A heart — that’s what Foster City officials hope their city will be getting in exchange for the city’s last vacant lot.

They envision farmers markets, concerts and art festivals. They see restaurants easily accessible to visitors who moor their boats in the nearby marina. They hope for the downtown that Foster City has never had.

Tonight, after nearly two years of discussions and negotiations, the precise details of how that heart will look and feel will finally begin to be hammered out. The city’s Planning Commission will hear exactly what the chosen developer proposes for 11 of the empty 15 acres south of City Hall.

The developer, San Mateo-based Sares Regis Group of Northern California, has designed a development with mixed-use senior housing, retail space and a “town square,” but now the Planning Commission — and later the City Council — will give guidance to the developer about details such as public access, easement and traffic, said John Igoe, senior vice president of Sares Regis.

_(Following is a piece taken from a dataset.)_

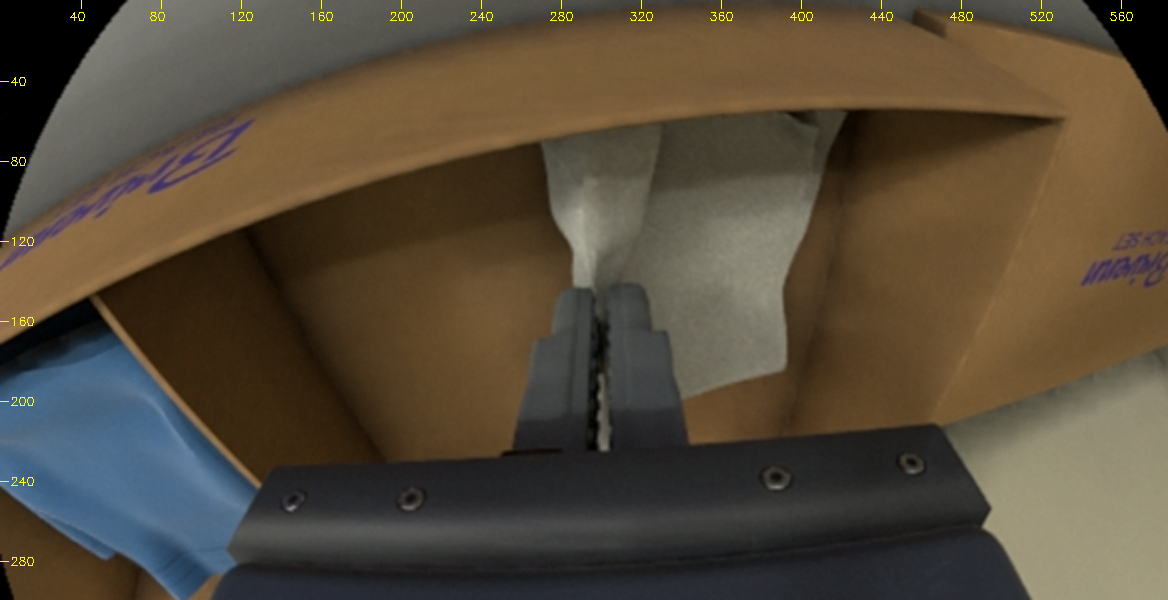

Mayor Pam Frisella said she’s going to push for as much retail and public space as possible in the complex.

“People are always saying we don’t have a downtown,” she said. “I don’t think that’s exactly stifled all of our lives for the last 35 years, but the people of Foster City own this land, and they should get something out of it that they can all use.”

City Council member Linda Koelling said she wants the development to be a “destination area” for the community to enjoy outdoor activities, such as summer concerts and the city’s wine and jazz festival.

Tonight’s study session will be the first of two held by the Planning Commission on the development. After getting the commission’s approval, the project will have to go through severalmore layers of review and approval. Igoe hopes the project will begin construction by June 2009.

In December, the city came to an agreement with Sares Regis, which was awarded the project based on its design ideas and financial backing. Sares Regis has agreed to pay the city $2.1 million a year in rent on the 11-acre property.

The final 4 acres of vacant land are being reserved until June for a possible charter high school.